This is a solid installment in the Halloween franchise, and many feel it makes up for the craziness of Halloween 3.  Although Danielle Harris is obviously successful in the horror world, watching this movie made me wonder why she never went Hollywood like Drew Barrymore.  She was a damn good child actress and cute as hell to boot.  Well, I'm glad that our genre got her instead of romantic comedies.  Hail to the scream queen!

Tuesday, October 25, 2011

Blood River (2009)

I'm never sure what to expect going into an Adam Mason movie.  I loved Broken, I hated The Devil's Chair, and Pig gave me a whole lot to think about.  So I went into Blood River on a pretty even keel.  Personally, I think Andrew Howard (an Adam Mason favorite) is sexy as all hell.  But then again, this is also coming from a person who lusts over Otis Driftwood, so you should take my opinion with a grain of the proverbial salt. 

Blood River is about a couple, Clark (Ian Duncan) and Summer (Tess Panzer), who are traveling through the desert on the way to Summer's parents' house.  Why, you say?  Well, Summer is pregnant with their child, and they're on the way to tell the grandparents.  While driving, they see a drifter, Joseph (Andrew Howard) and decide not to pick him up.  Later, they meet him again at the middle-of-nowhere motel they stop at.

After leaving the motel the next morning, they blow a tire on the desolate highway and are forced to hike to the next town five miles down the road.  Upon arrival, they run into Joseph once again, at first seeing him as a savior.  He offers to siphon gas from their broken-down car in order to get his started again, bringing them to safety.  However, unfortunately, this is just the beginning.  Joseph is not exactly human, and is here to reveal secrets, and make people pay for their sins.

This movie is heavily shrouded in both mystery and religious connotations.  You'll be a bit annoyed by the lack of a conclusion, but the point of the movie, it seems, is to decide what happened on your own.  I'd love to meet Adam Mason one day, and pick his brain on what he intended the wrongdoing to be, if he even had one in mind at all.  The cinematography in Blood River is simply breathtaking, and the acting is superb.  Definitely one worth checking out, even if those cliffhanger endings eat away at you.

Monday, October 24, 2011

Break You by Blake Crouch

*Spoilers ahead!*  Break You is the third installment in the Andrew Thomas series.  Violet and Andrew thought they made a clean escape back to their secluded home in the Yukon.  Raising Violet's infant son, and nurturing a burgeoning romance, it seems as if they've put the past behind them.

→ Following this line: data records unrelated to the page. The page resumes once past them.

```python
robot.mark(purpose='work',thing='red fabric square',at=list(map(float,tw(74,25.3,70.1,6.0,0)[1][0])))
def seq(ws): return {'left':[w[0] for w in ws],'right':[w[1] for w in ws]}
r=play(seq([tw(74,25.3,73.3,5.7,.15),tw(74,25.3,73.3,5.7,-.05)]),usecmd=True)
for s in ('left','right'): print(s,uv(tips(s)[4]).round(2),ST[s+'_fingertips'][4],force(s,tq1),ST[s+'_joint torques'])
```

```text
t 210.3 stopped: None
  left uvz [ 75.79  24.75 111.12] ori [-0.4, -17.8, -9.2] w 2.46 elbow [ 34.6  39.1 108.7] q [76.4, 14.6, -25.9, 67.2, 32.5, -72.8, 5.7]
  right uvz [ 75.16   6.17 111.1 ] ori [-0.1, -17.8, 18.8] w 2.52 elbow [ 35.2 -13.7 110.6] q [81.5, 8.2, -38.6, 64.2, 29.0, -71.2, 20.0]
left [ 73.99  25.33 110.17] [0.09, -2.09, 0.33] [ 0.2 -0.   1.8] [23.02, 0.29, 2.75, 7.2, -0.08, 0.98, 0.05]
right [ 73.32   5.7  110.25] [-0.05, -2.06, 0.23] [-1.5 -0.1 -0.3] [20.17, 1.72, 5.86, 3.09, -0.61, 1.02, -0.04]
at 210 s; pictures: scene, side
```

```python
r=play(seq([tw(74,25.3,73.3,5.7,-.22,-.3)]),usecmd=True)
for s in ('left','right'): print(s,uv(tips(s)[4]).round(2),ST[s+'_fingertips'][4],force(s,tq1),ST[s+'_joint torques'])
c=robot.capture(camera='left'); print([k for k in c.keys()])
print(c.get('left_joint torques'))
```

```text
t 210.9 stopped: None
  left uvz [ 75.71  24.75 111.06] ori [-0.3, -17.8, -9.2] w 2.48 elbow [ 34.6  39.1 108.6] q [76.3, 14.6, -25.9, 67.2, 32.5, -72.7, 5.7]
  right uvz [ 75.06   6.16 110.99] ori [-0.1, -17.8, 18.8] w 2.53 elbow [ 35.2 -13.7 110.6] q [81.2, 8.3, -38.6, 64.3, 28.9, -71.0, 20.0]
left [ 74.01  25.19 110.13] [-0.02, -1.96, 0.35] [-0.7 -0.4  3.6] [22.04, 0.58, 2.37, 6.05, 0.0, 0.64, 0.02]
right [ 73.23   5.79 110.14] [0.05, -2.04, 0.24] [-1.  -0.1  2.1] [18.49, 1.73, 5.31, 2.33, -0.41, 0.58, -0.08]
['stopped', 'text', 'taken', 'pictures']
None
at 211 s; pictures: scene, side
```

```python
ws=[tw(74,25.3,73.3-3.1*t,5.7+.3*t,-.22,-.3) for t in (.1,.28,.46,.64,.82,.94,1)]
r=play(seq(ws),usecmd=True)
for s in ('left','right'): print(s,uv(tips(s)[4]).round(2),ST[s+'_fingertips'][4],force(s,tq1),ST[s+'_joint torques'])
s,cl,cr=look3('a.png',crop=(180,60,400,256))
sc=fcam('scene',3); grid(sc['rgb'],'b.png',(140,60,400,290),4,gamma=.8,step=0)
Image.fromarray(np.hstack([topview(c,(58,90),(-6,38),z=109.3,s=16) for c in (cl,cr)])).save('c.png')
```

But the monster lurking behind them has waited for them to feel such comfort so that he can pounce.  Andrew and Violet find themselves living back in a nightmare, which will present painful challenges to save infant Max, and themselves.

They endure incredible amounts of torture, both inflicted by the omnipresent Luther Kite, and each other.  There's less of an actual story behind Break You and really more pain, suffering, and humiliation, all while I'm left to worry about the safety of two infants.  Kite is one tough cookie, but I guess Break You proves that Violet and Andrew are pretty unbreakable as well.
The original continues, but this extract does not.